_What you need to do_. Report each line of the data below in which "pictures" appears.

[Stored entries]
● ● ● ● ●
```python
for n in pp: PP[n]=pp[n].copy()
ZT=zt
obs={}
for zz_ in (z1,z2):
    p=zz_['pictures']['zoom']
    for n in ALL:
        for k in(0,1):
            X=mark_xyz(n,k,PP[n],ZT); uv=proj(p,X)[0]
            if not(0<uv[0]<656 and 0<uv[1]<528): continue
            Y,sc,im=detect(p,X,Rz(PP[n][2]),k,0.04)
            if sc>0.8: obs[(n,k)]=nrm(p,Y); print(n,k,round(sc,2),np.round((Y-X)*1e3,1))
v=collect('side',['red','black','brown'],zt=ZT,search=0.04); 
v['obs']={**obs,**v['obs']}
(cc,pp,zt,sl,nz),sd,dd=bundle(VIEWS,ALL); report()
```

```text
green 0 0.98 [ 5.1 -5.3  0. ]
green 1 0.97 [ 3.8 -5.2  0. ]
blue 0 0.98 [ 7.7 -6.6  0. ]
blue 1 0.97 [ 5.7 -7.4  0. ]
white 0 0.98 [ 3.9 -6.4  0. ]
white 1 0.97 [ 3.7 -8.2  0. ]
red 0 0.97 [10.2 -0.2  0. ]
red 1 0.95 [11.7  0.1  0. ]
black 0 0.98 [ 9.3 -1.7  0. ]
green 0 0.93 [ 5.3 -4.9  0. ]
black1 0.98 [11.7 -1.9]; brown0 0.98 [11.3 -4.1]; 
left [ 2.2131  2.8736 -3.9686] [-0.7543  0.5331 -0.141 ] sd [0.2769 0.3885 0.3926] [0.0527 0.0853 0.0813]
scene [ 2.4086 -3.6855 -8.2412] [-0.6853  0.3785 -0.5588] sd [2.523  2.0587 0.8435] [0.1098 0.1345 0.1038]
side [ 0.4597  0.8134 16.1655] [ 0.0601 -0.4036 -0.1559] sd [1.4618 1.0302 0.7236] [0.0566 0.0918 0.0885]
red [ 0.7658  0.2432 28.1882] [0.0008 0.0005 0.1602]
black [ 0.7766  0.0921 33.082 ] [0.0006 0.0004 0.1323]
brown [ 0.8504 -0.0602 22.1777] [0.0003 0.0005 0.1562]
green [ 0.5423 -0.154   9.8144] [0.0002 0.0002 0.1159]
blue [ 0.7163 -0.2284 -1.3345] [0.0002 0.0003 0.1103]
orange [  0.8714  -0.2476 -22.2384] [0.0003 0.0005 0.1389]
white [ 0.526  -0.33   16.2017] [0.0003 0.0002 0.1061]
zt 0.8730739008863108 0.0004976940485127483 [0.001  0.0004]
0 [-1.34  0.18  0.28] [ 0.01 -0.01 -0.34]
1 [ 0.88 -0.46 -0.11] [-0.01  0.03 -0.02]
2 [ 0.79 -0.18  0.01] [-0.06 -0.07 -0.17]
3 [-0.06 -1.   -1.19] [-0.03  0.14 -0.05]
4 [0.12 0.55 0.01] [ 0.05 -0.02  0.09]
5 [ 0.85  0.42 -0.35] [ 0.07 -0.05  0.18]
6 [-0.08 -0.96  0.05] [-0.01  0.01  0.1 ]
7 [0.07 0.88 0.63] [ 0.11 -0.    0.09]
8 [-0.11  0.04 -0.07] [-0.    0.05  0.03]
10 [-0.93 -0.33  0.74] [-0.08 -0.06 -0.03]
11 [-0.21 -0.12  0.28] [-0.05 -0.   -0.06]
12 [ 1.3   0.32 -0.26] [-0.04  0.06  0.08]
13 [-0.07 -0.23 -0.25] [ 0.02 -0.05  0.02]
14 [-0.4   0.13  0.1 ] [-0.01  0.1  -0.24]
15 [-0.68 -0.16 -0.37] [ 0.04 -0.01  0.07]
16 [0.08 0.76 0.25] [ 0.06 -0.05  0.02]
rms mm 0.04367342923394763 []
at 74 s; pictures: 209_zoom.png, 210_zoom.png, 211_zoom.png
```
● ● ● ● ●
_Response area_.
    p=zz_['pictures']['zoom']
at 74 s; pictures: 209_zoom.png, 210_zoom.png, 211_zoom.png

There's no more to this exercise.